Кинжал постыдной неудачи пронзил блаженного до самого сердца, но он пережил это с
бесконечным смирением. Дьявол сыграл с ним злую шутку; но не всё ещё было
кончено; у него остался другой ученик.
— Ну, что ты скажешь, Георге? — спросил он в сомнении.
Георге послал вслед беглецу страшное ругательство, поминая, как в старые добрые
времена, всех святых. Духовник вытаращил глаза: он не поверил ушам своим... но не
стал бранить ученика, а проглотил огорчение молча.

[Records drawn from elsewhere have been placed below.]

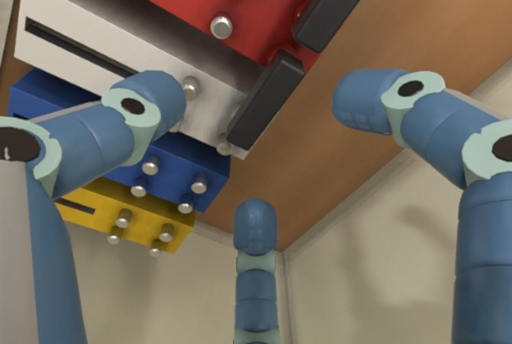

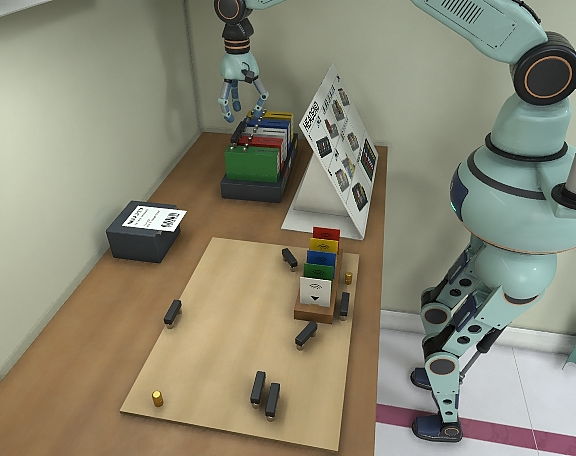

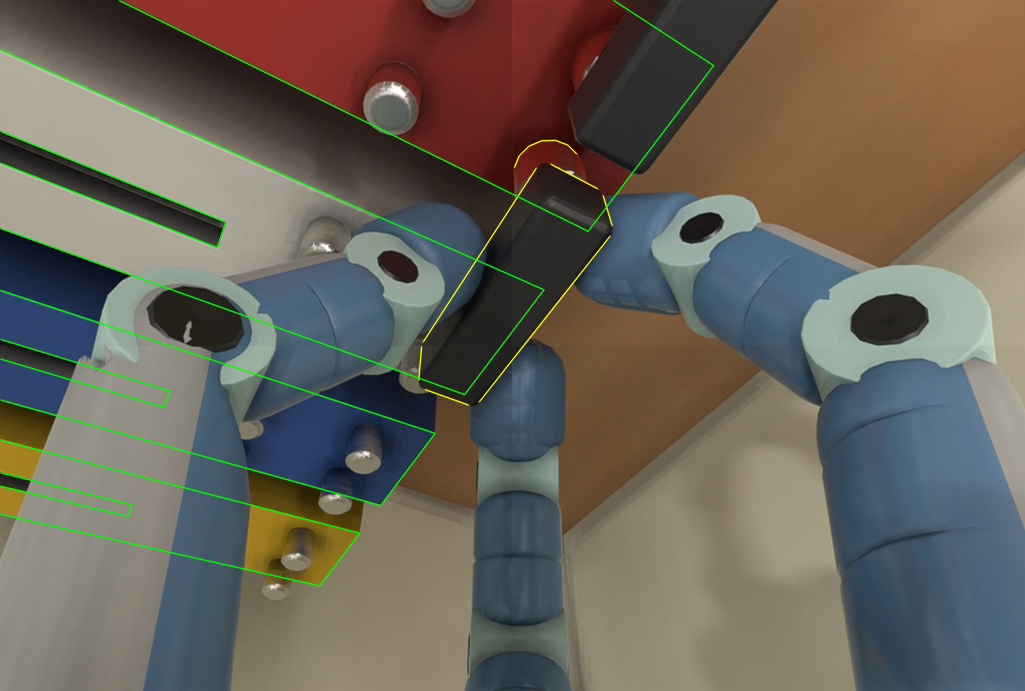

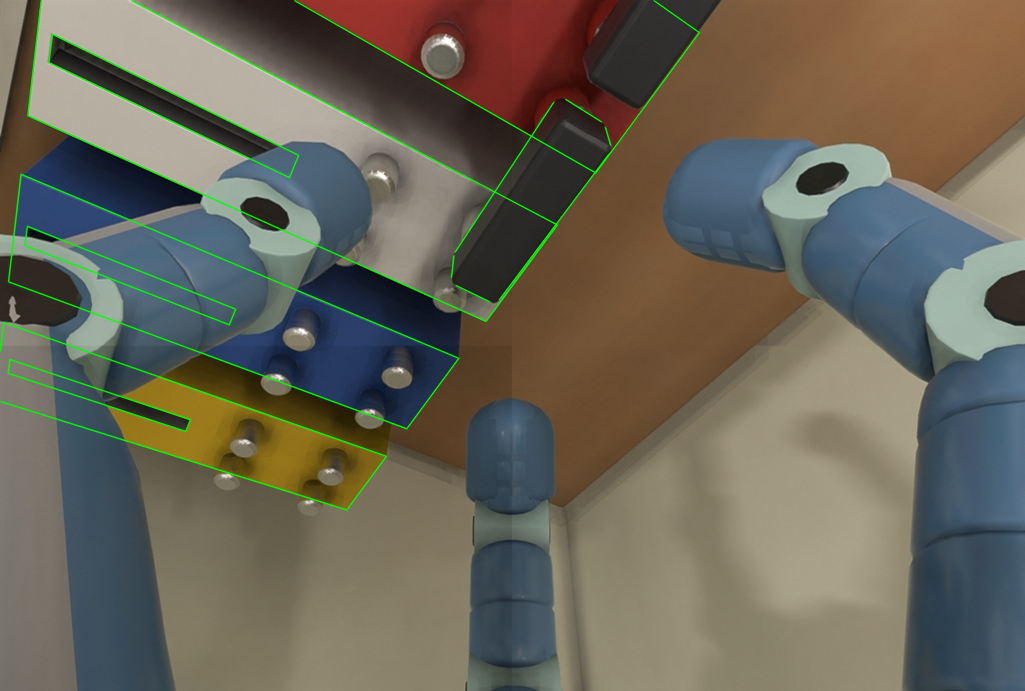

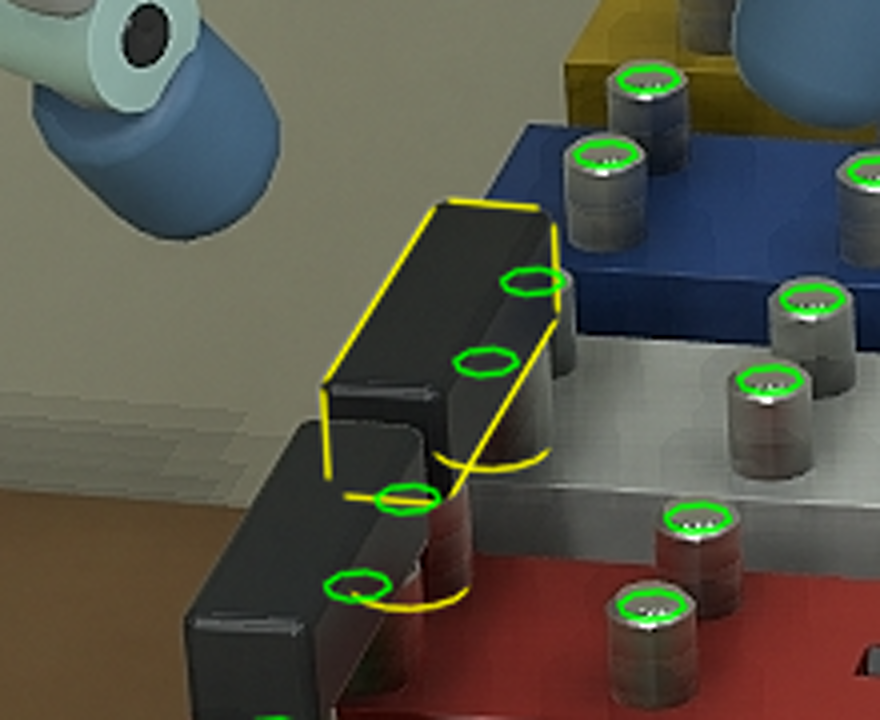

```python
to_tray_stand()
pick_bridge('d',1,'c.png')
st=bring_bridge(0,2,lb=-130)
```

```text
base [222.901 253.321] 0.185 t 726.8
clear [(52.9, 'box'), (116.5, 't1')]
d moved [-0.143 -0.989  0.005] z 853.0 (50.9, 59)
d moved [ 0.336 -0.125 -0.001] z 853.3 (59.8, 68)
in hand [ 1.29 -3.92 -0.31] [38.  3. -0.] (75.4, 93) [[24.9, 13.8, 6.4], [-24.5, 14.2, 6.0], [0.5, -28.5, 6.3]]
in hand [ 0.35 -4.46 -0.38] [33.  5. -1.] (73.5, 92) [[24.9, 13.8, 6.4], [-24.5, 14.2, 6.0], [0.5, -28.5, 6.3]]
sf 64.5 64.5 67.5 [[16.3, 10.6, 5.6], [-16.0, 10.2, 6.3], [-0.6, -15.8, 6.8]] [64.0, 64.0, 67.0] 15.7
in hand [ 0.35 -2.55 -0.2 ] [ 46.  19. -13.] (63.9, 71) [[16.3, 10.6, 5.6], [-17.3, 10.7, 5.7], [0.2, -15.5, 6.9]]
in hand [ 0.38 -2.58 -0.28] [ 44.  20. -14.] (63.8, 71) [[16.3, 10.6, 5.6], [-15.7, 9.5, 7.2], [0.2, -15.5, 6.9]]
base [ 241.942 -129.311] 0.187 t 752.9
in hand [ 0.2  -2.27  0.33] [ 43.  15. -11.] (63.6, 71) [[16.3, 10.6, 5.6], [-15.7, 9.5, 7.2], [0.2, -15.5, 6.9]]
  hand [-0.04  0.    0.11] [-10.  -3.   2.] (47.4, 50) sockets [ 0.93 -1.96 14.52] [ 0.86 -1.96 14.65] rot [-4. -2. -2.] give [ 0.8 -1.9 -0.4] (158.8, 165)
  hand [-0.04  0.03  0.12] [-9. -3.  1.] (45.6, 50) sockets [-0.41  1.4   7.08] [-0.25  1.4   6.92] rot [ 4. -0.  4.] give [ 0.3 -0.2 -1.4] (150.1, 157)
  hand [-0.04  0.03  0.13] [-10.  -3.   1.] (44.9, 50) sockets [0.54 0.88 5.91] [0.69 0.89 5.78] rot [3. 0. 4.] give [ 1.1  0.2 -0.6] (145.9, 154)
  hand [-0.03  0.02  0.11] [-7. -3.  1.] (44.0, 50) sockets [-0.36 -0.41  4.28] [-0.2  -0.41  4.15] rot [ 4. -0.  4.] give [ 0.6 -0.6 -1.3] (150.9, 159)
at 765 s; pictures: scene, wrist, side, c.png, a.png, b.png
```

— Уж не хочешь ли и ты уйти? — спросил он кротко.— Ты только не беги. Лучше скажи
мне, я отпущу тебя с миром...
Но ученик тут же опамятовался, встал на колени, попросил прощения и, целуя руки
Евтихию, поклялся, что он останется верен монастырю и возлюбит его за двоих.
Евтихий поблагодарил бога и утешился: неверный бежал — тем легче ему будет.
Теперь блаженный не будет делить свои усилия, что до сих пор сильно задерживало
духовное развитие учеников. Ибо Думитру, тяжелодум и наглец, не понимал, отставал,
следил за мухами, ползающими по стене, и это заставляло блаженного всё время
возвращаться и подгонять его хлыстом учения. Теперь вся забота и рвение падали на
Георге.
— Хочешь, сын мой, обучаться грамоте?
— Если ваше преподобие считает это нужным...—смиренно ответил бородатый сын.